The IQ Chaikin U.S. Small Cap ETF (CSML), a multifactor smart-beta small-cap fund, is in the No. 5 spot among this year’s launches, with $269.9 million in assets under management. New York Life, the parent company of issuer IndexIQ, owns the largest portion of the fund, which made its debut in May. CSML comes with an expense ratio of 0.35%.
Another Principal fund is ranked at No. 7. The Principal U.S. Mega-Cap Multi-Factor Index ETF (USMC) launched in mid-October, and already has $212.5 million in AUM. It comes with a very low expense ratio for a smart-beta fund, just 0.12%.
Meanwhile, the Main Sector Rotation ETF (SECT) rolled out in September and quickly accumulated $207.2 million, with much of that likely coming from existing Main Management clients.
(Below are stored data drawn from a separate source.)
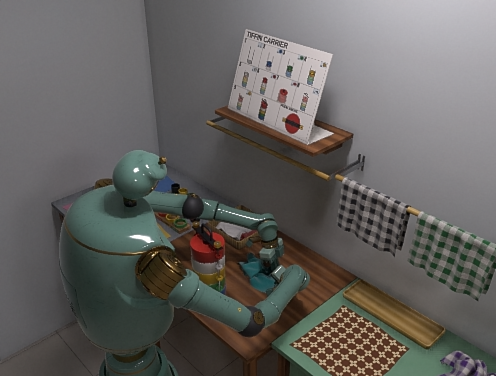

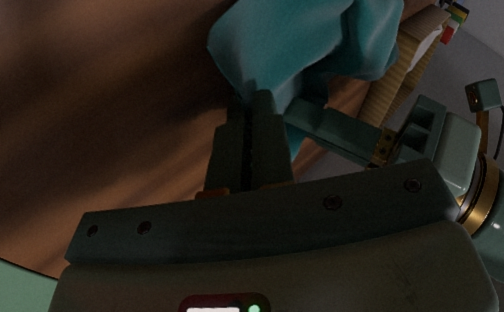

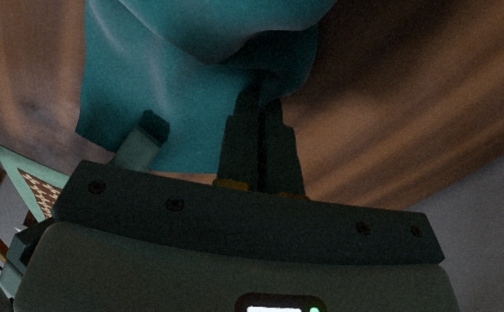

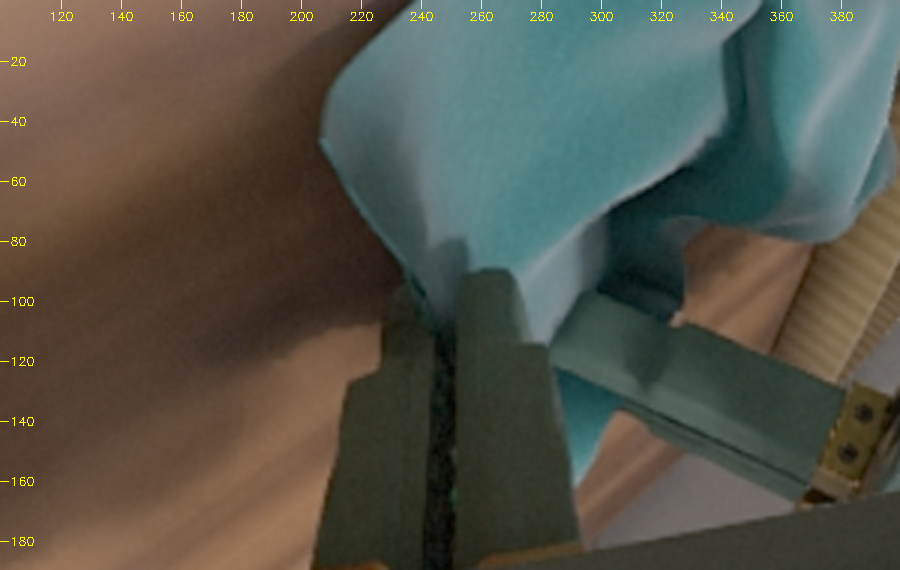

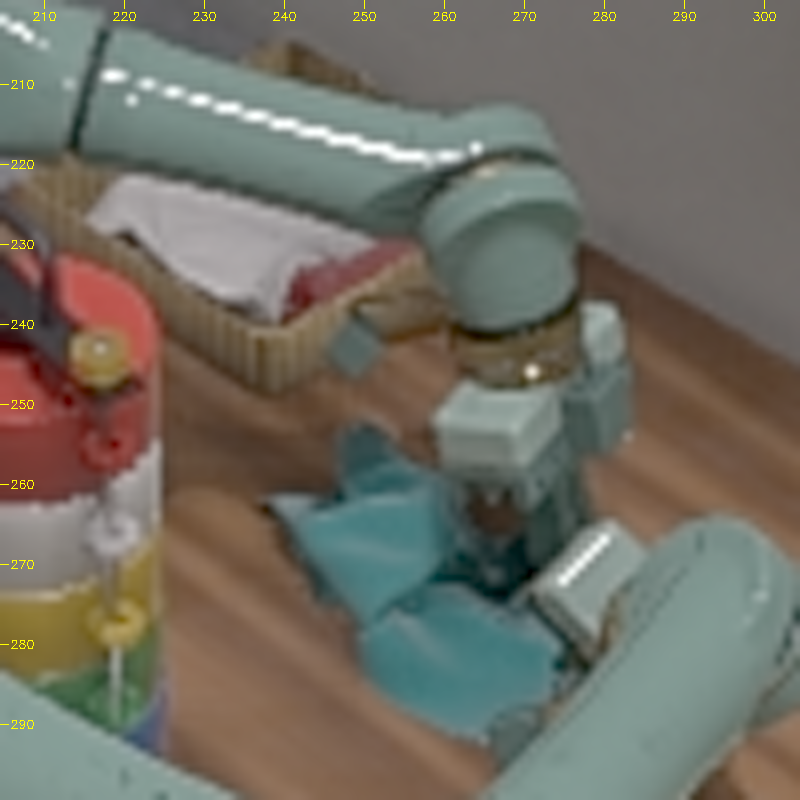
It’s a rather pricey fund, at 0.88%, but that’s not surprising given that it’s actively managed and invests primarily in other ETFs.
The fund coming in ninth for assets in new launches is the Goldman Sachs Access Investment Grade Corporate Bond ETF (GIGB), with $175.6 million. GIGB, which launched in June, is a broad index-based investment-grade corporate debt fund with a smart-beta twist that screens potential components based on their fundamentals. Although JPMorgan Chase owns a significant portion of the fund, it has fairly diverse institutional ownership compared with most of the funds in this article. It comes with an expense ratio of just 0.14%.
Finally, at the bottom of the top 10, is the FormulaFolios Tactical Income ETF (FFTI), which launched in June and currently has $135.3 million, most of it owned by the issuing firm. FFTI is an ETF of ETFs that targets global fixed-income securities in five buckets. It’s actively managed, but uses a proprietary model that considers yield spreads and price momentum when selecting which asset classes to invest in. It’s the most expensive of the lot, with an expense ratio of 1.00%.
Of the year’s top 10 launches, nearly half were equity funds, with three targeting fixed income, and another two representing multiple asset classes. More than half were focused on the U.S., while two were global and another two focused on developed markets. Only three were actively managed, but two of those (SECT and FFTI) invest primarily in other ETFs that track indexes.